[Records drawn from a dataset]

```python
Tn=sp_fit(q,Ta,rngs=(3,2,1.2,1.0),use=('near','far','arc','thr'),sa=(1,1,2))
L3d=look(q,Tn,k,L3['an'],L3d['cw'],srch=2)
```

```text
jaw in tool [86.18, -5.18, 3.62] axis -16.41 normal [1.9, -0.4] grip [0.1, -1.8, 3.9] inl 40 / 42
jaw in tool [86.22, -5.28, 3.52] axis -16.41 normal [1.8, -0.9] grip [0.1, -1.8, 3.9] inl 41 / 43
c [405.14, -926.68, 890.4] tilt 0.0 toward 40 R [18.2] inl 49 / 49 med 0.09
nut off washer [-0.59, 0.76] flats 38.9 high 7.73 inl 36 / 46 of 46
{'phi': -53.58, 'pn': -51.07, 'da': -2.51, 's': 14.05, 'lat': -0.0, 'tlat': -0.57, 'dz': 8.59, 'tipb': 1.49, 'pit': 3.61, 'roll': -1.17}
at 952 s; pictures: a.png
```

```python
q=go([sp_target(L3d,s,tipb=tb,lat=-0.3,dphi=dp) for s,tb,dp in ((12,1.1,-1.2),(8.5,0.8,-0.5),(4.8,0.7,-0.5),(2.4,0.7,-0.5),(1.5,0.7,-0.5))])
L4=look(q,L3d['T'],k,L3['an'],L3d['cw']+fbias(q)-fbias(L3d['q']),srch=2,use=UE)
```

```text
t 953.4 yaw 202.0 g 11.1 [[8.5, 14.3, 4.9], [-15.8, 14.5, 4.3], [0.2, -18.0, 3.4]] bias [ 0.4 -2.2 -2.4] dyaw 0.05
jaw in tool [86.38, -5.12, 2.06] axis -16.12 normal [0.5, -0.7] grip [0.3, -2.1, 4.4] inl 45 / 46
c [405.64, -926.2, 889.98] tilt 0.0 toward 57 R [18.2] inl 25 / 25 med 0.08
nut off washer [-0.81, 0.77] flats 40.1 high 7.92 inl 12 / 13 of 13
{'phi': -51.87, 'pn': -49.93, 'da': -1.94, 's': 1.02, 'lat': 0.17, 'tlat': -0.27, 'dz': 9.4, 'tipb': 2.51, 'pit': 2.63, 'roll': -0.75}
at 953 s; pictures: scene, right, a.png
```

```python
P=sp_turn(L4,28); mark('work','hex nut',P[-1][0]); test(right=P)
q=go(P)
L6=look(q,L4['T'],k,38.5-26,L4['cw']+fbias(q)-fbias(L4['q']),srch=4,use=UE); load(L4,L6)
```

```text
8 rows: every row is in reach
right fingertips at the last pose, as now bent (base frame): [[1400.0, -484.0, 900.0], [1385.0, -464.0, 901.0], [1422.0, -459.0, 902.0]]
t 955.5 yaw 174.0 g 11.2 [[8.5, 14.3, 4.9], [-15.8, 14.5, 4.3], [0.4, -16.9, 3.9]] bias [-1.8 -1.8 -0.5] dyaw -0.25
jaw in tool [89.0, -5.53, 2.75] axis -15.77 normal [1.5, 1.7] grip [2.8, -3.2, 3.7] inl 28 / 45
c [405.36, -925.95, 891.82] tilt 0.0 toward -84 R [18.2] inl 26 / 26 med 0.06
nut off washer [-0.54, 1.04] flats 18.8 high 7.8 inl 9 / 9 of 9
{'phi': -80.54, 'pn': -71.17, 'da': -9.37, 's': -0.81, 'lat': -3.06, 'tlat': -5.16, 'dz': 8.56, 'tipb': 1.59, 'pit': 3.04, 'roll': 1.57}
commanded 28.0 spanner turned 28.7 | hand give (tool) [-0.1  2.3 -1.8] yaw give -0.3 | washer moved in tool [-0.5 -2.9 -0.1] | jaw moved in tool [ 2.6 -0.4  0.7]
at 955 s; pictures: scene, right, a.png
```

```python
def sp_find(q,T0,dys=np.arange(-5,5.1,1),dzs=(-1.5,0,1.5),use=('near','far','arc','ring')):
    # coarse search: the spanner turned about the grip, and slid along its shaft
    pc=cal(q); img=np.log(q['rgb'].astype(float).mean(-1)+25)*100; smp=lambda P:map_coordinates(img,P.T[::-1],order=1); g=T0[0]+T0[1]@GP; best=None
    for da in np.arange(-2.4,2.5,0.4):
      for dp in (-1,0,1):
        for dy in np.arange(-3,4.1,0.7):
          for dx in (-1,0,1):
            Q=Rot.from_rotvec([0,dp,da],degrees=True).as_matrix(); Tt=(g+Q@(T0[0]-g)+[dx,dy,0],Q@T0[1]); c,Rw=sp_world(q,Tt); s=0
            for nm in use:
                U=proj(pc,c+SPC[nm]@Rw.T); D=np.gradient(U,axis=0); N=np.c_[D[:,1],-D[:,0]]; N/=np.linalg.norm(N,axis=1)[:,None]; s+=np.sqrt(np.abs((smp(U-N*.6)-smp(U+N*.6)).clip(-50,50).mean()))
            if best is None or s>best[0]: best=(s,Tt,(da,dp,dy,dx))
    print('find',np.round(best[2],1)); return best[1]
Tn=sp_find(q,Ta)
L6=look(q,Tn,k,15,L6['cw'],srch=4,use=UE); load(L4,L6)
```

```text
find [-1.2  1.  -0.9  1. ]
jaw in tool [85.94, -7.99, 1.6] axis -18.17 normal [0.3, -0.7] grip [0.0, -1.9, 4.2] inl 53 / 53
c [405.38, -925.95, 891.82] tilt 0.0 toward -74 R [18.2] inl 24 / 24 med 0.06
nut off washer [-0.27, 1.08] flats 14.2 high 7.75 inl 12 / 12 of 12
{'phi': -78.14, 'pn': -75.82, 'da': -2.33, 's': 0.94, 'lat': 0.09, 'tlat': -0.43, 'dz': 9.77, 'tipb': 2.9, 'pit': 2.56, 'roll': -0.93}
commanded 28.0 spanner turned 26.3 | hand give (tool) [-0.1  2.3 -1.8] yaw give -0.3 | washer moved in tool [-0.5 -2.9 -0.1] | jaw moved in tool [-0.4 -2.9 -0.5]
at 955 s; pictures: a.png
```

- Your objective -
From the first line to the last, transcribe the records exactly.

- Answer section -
```python
Tn=sp_fit(q,Ta,rngs=(3,2,1.2,1.0),use=('near','far','arc','thr'),sa=(1,1,2))
L3d=look(q,Tn,k,L3['an'],L3d['cw'],srch=2)
```

```text
jaw in tool [86.18, -5.18, 3.62] axis -16.41 normal [1.9, -0.4] grip [0.1, -1.8, 3.9] inl 40 / 42
jaw in tool [86.22, -5.28, 3.52] axis -16.41 normal [1.8, -0.9] grip [0.1, -1.8, 3.9] inl 41 / 43
c [405.14, -926.68, 890.4] tilt 0.0 toward 40 R [18.2] inl 49 / 49 med 0.09
nut off washer [-0.59, 0.76] flats 38.9 high 7.73 inl 36 / 46 of 46
{'phi': -53.58, 'pn': -51.07, 'da': -2.51, 's': 14.05, 'lat': -0.0, 'tlat': -0.57, 'dz': 8.59, 'tipb': 1.49, 'pit': 3.61, 'roll': -1.17}
at 952 s; pictures: a.png
```

```python
q=go([sp_target(L3d,s,tipb=tb,lat=-0.3,dphi=dp) for s,tb,dp in ((12,1.1,-1.2),(8.5,0.8,-0.5),(4.8,0.7,-0.5),(2.4,0.7,-0.5),(1.5,0.7,-0.5))])
L4=look(q,L3d['T'],k,L3['an'],L3d['cw']+fbias(q)-fbias(L3d['q']),srch=2,use=UE)
```

```text
t 953.4 yaw 202.0 g 11.1 [[8.5, 14.3, 4.9], [-15.8, 14.5, 4.3], [0.2, -18.0, 3.4]] bias [ 0.4 -2.2 -2.4] dyaw 0.05
jaw in tool [86.38, -5.12, 2.06] axis -16.12 normal [0.5, -0.7] grip [0.3, -2.1, 4.4] inl 45 / 46
c [405.64, -926.2, 889.98] tilt 0.0 toward 57 R [18.2] inl 25 / 25 med 0.08
nut off washer [-0.81, 0.77] flats 40.1 high 7.92 inl 12 / 13 of 13
{'phi': -51.87, 'pn': -49.93, 'da': -1.94, 's': 1.02, 'lat': 0.17, 'tlat': -0.27, 'dz': 9.4, 'tipb': 2.51, 'pit': 2.63, 'roll': -0.75}
at 953 s; pictures: scene, right, a.png
```

```python
P=sp_turn(L4,28); mark('work','hex nut',P[-1][0]); test(right=P)
q=go(P)
L6=look(q,L4['T'],k,38.5-26,L4['cw']+fbias(q)-fbias(L4['q']),srch=4,use=UE); load(L4,L6)
```

```text
8 rows: every row is in reach
right fingertips at the last pose, as now bent (base frame): [[1400.0, -484.0, 900.0], [1385.0, -464.0, 901.0], [1422.0, -459.0, 902.0]]
t 955.5 yaw 174.0 g 11.2 [[8.5, 14.3, 4.9], [-15.8, 14.5, 4.3], [0.4, -16.9, 3.9]] bias [-1.8 -1.8 -0.5] dyaw -0.25
jaw in tool [89.0, -5.53, 2.75] axis -15.77 normal [1.5, 1.7] grip [2.8, -3.2, 3.7] inl 28 / 45
c [405.36, -925.95, 891.82] tilt 0.0 toward -84 R [18.2] inl 26 / 26 med 0.06
nut off washer [-0.54, 1.04] flats 18.8 high 7.8 inl 9 / 9 of 9
{'phi': -80.54, 'pn': -71.17, 'da': -9.37, 's': -0.81, 'lat': -3.06, 'tlat': -5.16, 'dz': 8.56, 'tipb': 1.59, 'pit': 3.04, 'roll': 1.57}
commanded 28.0 spanner turned 28.7 | hand give (tool) [-0.1  2.3 -1.8] yaw give -0.3 | washer moved in tool [-0.5 -2.9 -0.1] | jaw moved in tool [ 2.6 -0.4  0.7]
at 955 s; pictures: scene, right, a.png
```

```python
def sp_find(q,T0,dys=np.arange(-5,5.1,1),dzs=(-1.5,0,1.5),use=('near','far','arc','ring')):
    # coarse search: the spanner turned about the grip, and slid along its shaft
    pc=cal(q); img=np.log(q['rgb'].astype(float).mean(-1)+25)*100; smp=lambda P:map_coordinates(img,P.T[::-1],order=1); g=T0[0]+T0[1]@GP; best=None
    for da in np.arange(-2.4,2.5,0.4):
      for dp in (-1,0,1):
        for dy in np.arange(-3,4.1,0.7):
          for dx in (-1,0,1):
            Q=Rot.from_rotvec([0,dp,da],degrees=True).as_matrix(); Tt=(g+Q@(T0[0]-g)+[dx,dy,0],Q@T0[1]); c,Rw=sp_world(q,Tt); s=0
            for nm in use:
                U=proj(pc,c+SPC[nm]@Rw.T); D=np.gradient(U,axis=0); N=np.c_[D[:,1],-D[:,0]]; N/=np.linalg.norm(N,axis=1)[:,None]; s+=np.sqrt(np.abs((smp(U-N*.6)-smp(U+N*.6)).clip(-50,50).mean()))
            if best is None or s>best[0]: best=(s,Tt,(da,dp,dy,dx))
    print('find',np.round(best[2],1)); return best[1]
Tn=sp_find(q,Ta)
L6=look(q,Tn,k,15,L6['cw'],srch=4,use=UE); load(L4,L6)
```

```text
find [-1.2  1.  -0.9  1. ]
jaw in tool [85.94, -7.99, 1.6] axis -18.17 normal [0.3, -0.7] grip [0.0, -1.9, 4.2] inl 53 / 53
c [405.38, -925.95, 891.82] tilt 0.0 toward -74 R [18.2] inl 24 / 24 med 0.06
nut off washer [-0.27, 1.08] flats 14.2 high 7.75 inl 12 / 12 of 12
{'phi': -78.14, 'pn': -75.82, 'da': -2.33, 's': 0.94, 'lat': 0.09, 'tlat': -0.43, 'dz': 9.77, 'tipb': 2.9, 'pit': 2.56, 'roll': -0.93}
commanded 28.0 spanner turned 26.3 | hand give (tool) [-0.1  2.3 -1.8] yaw give -0.3 | washer moved in tool [-0.5 -2.9 -0.1] | jaw moved in tool [-0.4 -2.9 -0.5]
at 955 s; pictures: a.png
```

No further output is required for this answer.